In this class, we will consider the major movements and “isms” in twentieth century American poetry—including imagism, modernism, the Harlem Renaissance poets, the Beats, the “confessional” school, and the “New York” school—by considering lengthy pieces of work by a variety of American poets. We will read volumes (or nearly full volumes) of poetry by Robert Frost, T.S. Eliot, Langston Hughes, Robert Lowell, Allen Ginsberg, Sylvia Plath, and Frank O’Hara, among others, as well as statements about poetry (what it is and what it should be) by several of these figures. Along the way, we will consider how these poets were responding to particular cultural and political conditions that distinguished American life in the twentieth century: the shift from agrarian to urban landscapes, shifts in labor conditions, shifts in gender and sexual identity, the emergence of modern war, and transformations in post-war American culture.

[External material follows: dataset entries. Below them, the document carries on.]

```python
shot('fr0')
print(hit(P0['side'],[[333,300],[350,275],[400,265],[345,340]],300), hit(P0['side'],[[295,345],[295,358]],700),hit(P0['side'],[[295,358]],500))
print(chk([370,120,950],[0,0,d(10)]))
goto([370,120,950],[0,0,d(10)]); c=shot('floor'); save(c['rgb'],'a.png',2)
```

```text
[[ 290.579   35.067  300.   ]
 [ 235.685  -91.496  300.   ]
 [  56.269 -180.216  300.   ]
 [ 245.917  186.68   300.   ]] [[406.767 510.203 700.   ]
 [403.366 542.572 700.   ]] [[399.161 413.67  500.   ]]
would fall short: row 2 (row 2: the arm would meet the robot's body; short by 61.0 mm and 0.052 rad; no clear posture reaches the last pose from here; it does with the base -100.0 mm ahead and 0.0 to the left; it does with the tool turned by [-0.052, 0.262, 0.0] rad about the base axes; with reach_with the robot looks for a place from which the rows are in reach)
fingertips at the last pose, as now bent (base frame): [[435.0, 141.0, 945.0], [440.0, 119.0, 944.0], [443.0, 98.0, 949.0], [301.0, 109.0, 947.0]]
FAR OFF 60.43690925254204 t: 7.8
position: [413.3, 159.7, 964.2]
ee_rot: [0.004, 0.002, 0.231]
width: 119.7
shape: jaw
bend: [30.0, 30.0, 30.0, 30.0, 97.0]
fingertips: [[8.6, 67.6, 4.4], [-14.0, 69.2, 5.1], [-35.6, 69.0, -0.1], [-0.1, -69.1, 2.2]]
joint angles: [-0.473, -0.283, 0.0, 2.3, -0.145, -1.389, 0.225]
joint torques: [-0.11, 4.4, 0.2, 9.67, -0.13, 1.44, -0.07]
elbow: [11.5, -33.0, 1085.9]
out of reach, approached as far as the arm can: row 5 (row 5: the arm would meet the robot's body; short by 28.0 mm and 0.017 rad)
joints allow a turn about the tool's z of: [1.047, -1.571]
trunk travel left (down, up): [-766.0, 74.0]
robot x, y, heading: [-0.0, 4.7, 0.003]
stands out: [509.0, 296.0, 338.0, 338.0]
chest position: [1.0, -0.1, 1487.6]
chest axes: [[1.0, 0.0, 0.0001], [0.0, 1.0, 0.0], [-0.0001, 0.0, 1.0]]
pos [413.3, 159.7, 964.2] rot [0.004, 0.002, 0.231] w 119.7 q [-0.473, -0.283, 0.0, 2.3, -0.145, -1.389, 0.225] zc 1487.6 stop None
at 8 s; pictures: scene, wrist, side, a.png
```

We will consider contemporary critical reception of these books and ask, what was it like to encounter these texts in their own cultural moment? Along the way, we will study the formal techniques each poet employs in presenting new access to human experience in poetic form. Class will be run primarily by discussion. There will be frequent informal written assignments (including reading responses and imitations of poems), a presentation on a poet, two papers, and a final exam.

Prerequisites

Two lower-level English courses, at least one in literature; or permission of department.